Recently, one of my guy friends said to me, “I can’t finish when I’m wearing a condom.” This is the first time I had ever heard a phrase like that and was baffled. While I know that many people do tend to prefer sex without condoms, I had never heard that condoms could actually hinder ejaculation. As a sex educator on campus, I am used to debunking sex myths that college students carry, however, I had absolutely no answer for this statement. Naturally I began researching this topic and decided to write an article on it. I wanted to know if it was the actual condom that was making ejaculation difficult or if it was situational. According to Michael Reece, a professor at Indiana University and co-author of the 2009 National Survey of Sexual Health and Behavior, arousal can be inhibited and affected by certain situations, but it can also have to do with who your partner was, issues with alcohol and drugs and other physiological and psychological issues. Basically, it is completely situational and directly depends on arousal and satisfaction with whatever sexual activity you are engaged in.
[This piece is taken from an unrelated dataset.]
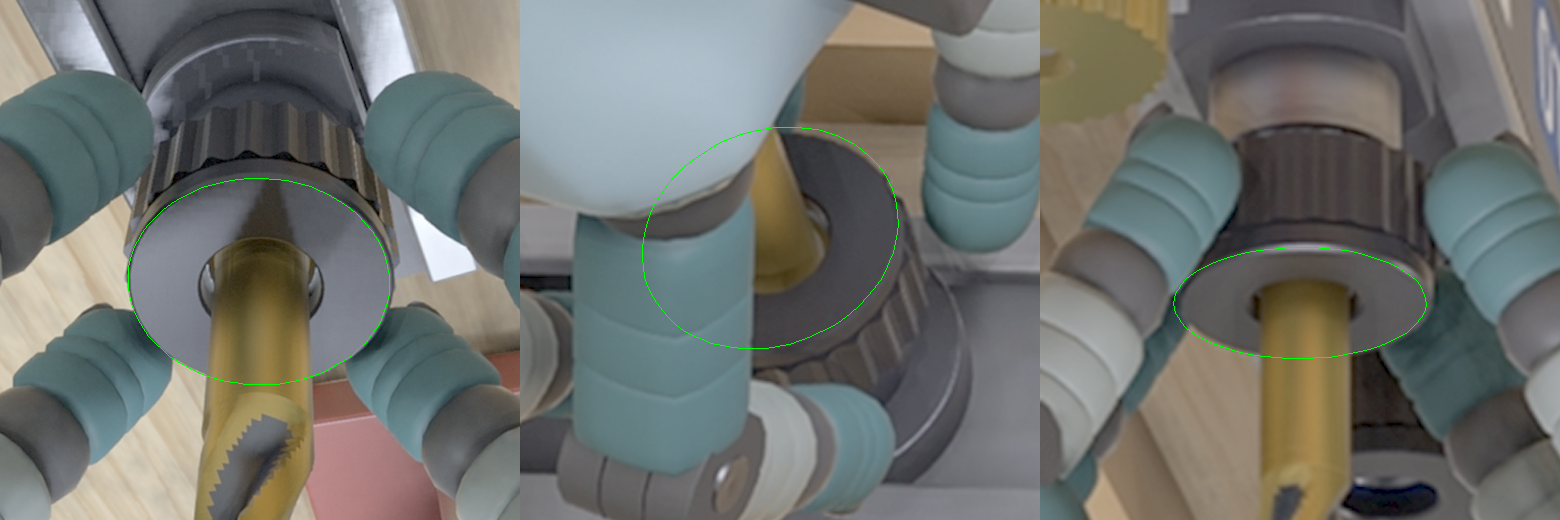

Reece says the bottom line is that most likely the condom cannot be blamed for whether or not you are turned on when having sex; in fact many condoms (especially new pleasure-enhancing innovations) might actually make sex better.
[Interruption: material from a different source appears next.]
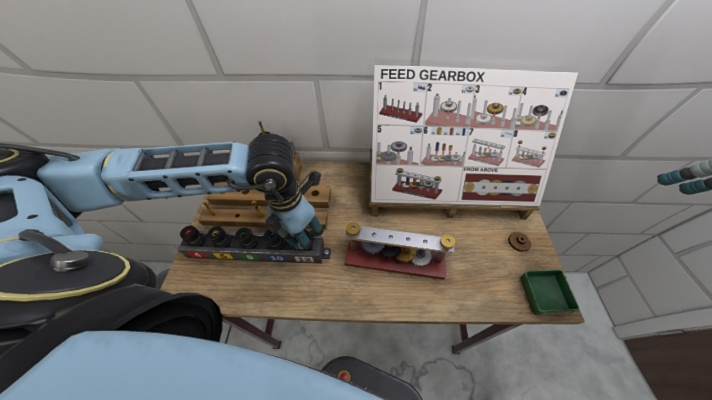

STIs are completely common and educating ourselves on their prevalence and treatment options is so very important when we are having active sex lives (even if we are abstinent, knowledge is power people!). But let’s face it; STIs do get a bad rep (as does any infection or disease we can contract). For the sake of not excluding those individuals that do have or have had STIs let’s view them as a sort of cold, we do not necessarily want to get them but when we do there are many ways we can take care of ourselves. Many STIs are curable and every STI is treatable, so with the right protection having a normal sex life is totally possible post-diagnoses. That being said, if we use condoms and practice informed consent with each one of our partners, we can stop the spread of many of these infections and diseases in general. On UW-Madison’s campus, the four most common STIs are Chlamydia, Molluscum Contagiosum, HPV, and Herpes. For the fluid-bound STIs (i.e. Chlamydia), condoms are 98 percent effective for preventing spreading infections. For the skin-to-skin contact ones (i.e. Molluscum, HPV, Herpes) condoms are roughly 70 percent effective in preventing spreading the infections. While the only sure-fire way to prevent passing along STIs is through total abstinence, these relatively thin pieces of latex magic give us really good odds for protecting ourselves. When used perfectly, condoms are 98 percent effective at preventing unwanted pregnancies. So I think we can all agree together that sex with condoms takes out so much risk.
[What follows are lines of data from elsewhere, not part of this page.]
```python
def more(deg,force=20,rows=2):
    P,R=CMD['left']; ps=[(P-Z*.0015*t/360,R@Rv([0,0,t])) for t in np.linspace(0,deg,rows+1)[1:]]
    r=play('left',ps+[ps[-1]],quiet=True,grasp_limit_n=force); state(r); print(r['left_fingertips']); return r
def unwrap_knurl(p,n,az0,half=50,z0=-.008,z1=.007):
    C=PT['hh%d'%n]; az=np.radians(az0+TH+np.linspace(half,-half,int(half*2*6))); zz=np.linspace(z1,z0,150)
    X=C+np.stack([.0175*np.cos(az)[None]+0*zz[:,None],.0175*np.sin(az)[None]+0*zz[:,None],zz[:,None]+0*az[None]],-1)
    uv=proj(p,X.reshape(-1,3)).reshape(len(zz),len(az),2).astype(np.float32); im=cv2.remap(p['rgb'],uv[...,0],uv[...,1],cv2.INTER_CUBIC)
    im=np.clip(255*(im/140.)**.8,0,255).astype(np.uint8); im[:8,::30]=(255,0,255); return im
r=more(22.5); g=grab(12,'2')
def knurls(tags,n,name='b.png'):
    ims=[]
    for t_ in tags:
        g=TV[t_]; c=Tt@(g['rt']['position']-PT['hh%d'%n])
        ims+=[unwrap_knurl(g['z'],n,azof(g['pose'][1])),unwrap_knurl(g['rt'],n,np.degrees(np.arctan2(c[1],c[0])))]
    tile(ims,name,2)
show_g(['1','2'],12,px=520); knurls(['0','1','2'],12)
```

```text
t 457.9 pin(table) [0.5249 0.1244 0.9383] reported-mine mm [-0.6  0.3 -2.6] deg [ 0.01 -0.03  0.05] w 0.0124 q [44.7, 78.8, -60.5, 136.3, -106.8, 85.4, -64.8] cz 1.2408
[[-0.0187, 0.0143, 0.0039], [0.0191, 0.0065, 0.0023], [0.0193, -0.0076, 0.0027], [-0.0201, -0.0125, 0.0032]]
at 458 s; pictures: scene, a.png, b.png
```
Let’s review together what we have learned today, folks: Not only can certain condoms enhance our sex lives, they can also help protect our bodies from STIs and unwanted pregnancies. That sounds worth the “discomfort” to me…
Isn’t sex so much sexier when we take the risk out of it?
Sure, while condom-free sex can be a little bit more intimate, there is absolutely no reason that condoms should be seen as roadblocks to good sex. The Sex Out Loud office (located on the 3rd floor of the SAC) here on campus is full of different types of free condoms and lubes that can enhance any sex life. Studded condoms, thin condoms, extra-large condoms; you name it, they have it. Stop letting hegemonic, scientifically false myths get in the way of your sex life.
As Lil Wayne once suggested, wrap it up!
“Safe sex is great sex; better wear a latex cause you don’t want that late text, that ‘I think I’m late’ text. So wrap it!”